He Didn't Ask for All This

 

Eddie Vedder always wanted his band Pearl Jam to make music that mattered.  He can sometimes feel, as Kurt Cobain did, the pressure of mattering too  much to his fans, but he's finding a way to deal with it.

  By Robert Hilburn

It's eight days after the suicide of Kurt Cobain was discovered and Eddie  Vedder's voice still trembles as he tries to put into words his confusion  and sadness.
"When I first found out, I was in a hotel room in Washington, D.C., and I  just tore the place to shreds," says the brooding lead singer of Pearl Jam  and the artist whose impact on a new generation of rock fans has been most  often compared to Cobain's.  "Then I just kind of sat in the rubble, which somehow felt right . . . [it  felt] like my world at the moment."
Vedder and Cobain were at the forefront of a new generation of American  singer-songwriters whose songs chiefly reflect the alienation and anger of  a generation of young people, aged 15 to 25, who feel they have been  shortchanged by the American Dream. Cobain's music was more acclaimed, but Vedder's was more popular. Pearl  Jam's "Vs." album has outsold Nirvana's "In Utero" by nearly 4 million  copies since they were released last fall.
With Cobain gone, Vedder stands alone--and the heat was immediate. Pearl  Jam's record company, Epic, was flooded with requests to talk to the singer  and songwriter about Cobain's death and what it meant to rock.  His only public comment came from the stage of a Pearl Jam concert in  Fairfax, Va., on the night Cobain's body was found. He told the audience,  in part: "Sometimes, whether you like it or not, people elevate you [and]  it's real easy to fall . . ."
On the phone the following week from New York, where the band was to appear  on "Saturday Night Live," Vedder amplified on the remark and the pressures  he and Cobain both faced.  "People think you are this grand person who has all their [expletive]  together because you are able to put your feelings into some songs," he  says softly.  "They write letters and come to the shows and even to the house, hoping we  can fix everything for them. But we can't . . . because we don't have all  our [expletive] together either. What they don't understand is that you  can't save someone from drowning if you're treading water yourself."

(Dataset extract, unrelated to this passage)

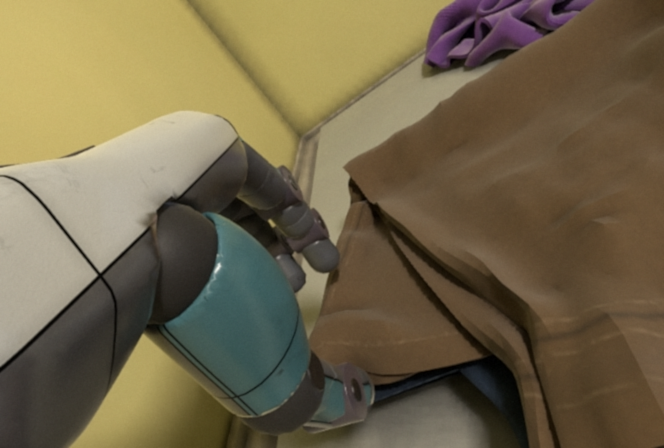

Both Cobain and Vedder grew up largely on their own--unable to relate to  the kids at high school and constantly struggling to find self-worth in  troubled home environments. Their link was finding identity and hope in  rock 'n' roll.

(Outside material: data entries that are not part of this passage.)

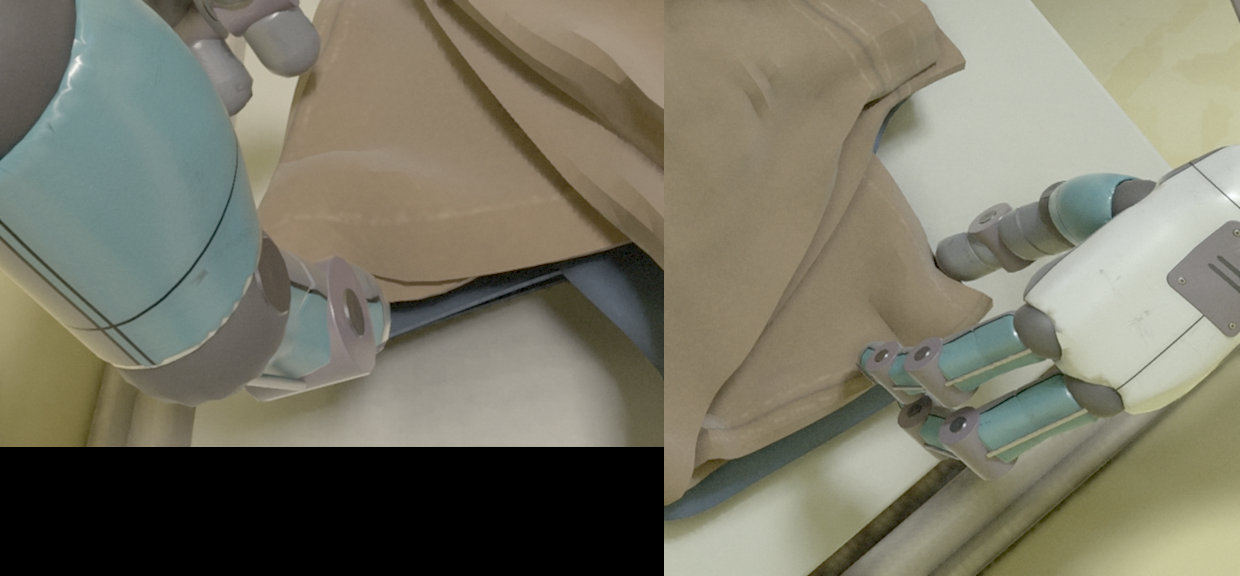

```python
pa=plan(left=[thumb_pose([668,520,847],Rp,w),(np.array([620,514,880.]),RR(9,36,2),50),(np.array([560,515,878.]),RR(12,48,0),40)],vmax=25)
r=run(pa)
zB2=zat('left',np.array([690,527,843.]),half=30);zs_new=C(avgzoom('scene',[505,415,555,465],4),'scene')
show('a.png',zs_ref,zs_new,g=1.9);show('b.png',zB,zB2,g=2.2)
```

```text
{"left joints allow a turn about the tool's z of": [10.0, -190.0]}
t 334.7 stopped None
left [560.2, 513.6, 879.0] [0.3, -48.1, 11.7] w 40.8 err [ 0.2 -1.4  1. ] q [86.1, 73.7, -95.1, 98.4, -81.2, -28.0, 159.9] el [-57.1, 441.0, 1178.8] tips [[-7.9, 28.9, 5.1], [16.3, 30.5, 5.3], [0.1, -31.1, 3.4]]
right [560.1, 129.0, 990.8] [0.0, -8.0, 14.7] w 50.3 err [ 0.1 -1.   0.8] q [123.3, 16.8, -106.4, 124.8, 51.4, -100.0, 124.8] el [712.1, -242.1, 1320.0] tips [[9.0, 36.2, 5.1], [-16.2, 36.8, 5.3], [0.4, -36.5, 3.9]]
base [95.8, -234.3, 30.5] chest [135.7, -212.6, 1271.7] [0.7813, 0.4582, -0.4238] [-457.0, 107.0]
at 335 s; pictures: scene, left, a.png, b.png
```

When they became famous in the early '90s as the two most celebrated  figures of the suddenly hot Seattle scene that redefined contemporary rock  'n' roll, they worried about what it meant. They had grown up on  alternative rock and punk, viewing the mainstream rock world as corrupt  and its stars as mostly poseurs. In a strange twist of emotions, they felt  both unworthy of their fame and a bit embarrassed by it. Kurt Cobain often ridiculed rival Pearl Jam, arguing that it lacked the  underground purity of Nirvana--that it was simply an old-line commercial  rock band in grunge clothing.

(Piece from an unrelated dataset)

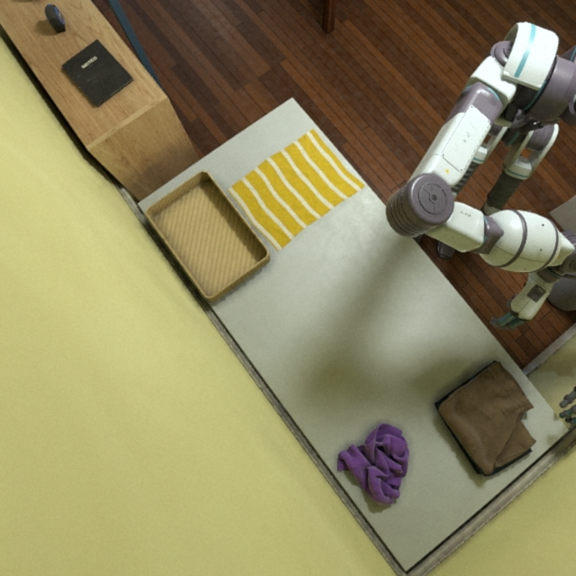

But Cobain, who was 27 when he died, liked Vedder personally, and that made  him feel guilty about the put-downs. "I'm not going to do that anymore,"  he said in a 1992 interview. "It hurts Eddie and he's a good guy."
Besides, the songs of Cobain and Vedder--whatever the different musical  textures of their bands--touched a nerve in millions of teen-agers and  young twentysomethings, many of whom were victims of broken homes and low  self-esteem.
But there are limits to the similarities.
Vedder says he's not an addict, whereas Cobain struggled in recent years  with heroin. Vedder has largely sworn off drugs since his teens--not  complete abstinence, but nothing on a regular basis, he says. An observer  close to the band says flatly, "He doesn't have a drug problem."  The singer often drank from a wine bottle on stage during the early stages
of the "Vs." tour last year, but he cut back on that this year, the band  observer says, and Vedder now describes his alcohol intake as no more than  the average person after a hard day at work.
Another key difference is that Cobain was suspicious of his audience,  wondering whether much of it wasn't just into Nirvana's because it was the  cool thing to do. He tended to isolate himself.  But Vedder is something of a missionary, a throwback to Bruce Springsteen  or U2's Bono. He remembers the comfort and strength he found as a lonely,  troubled teen-ager in the music of the Who's Pete Townshend--and how he  imagined Townshend as someone who understood.
Vedder has tried to be that good guy to his fans--sometimes spending hours  after a show talking to them or even giving out his home phone number on a  radio call-in show so that they can reach him.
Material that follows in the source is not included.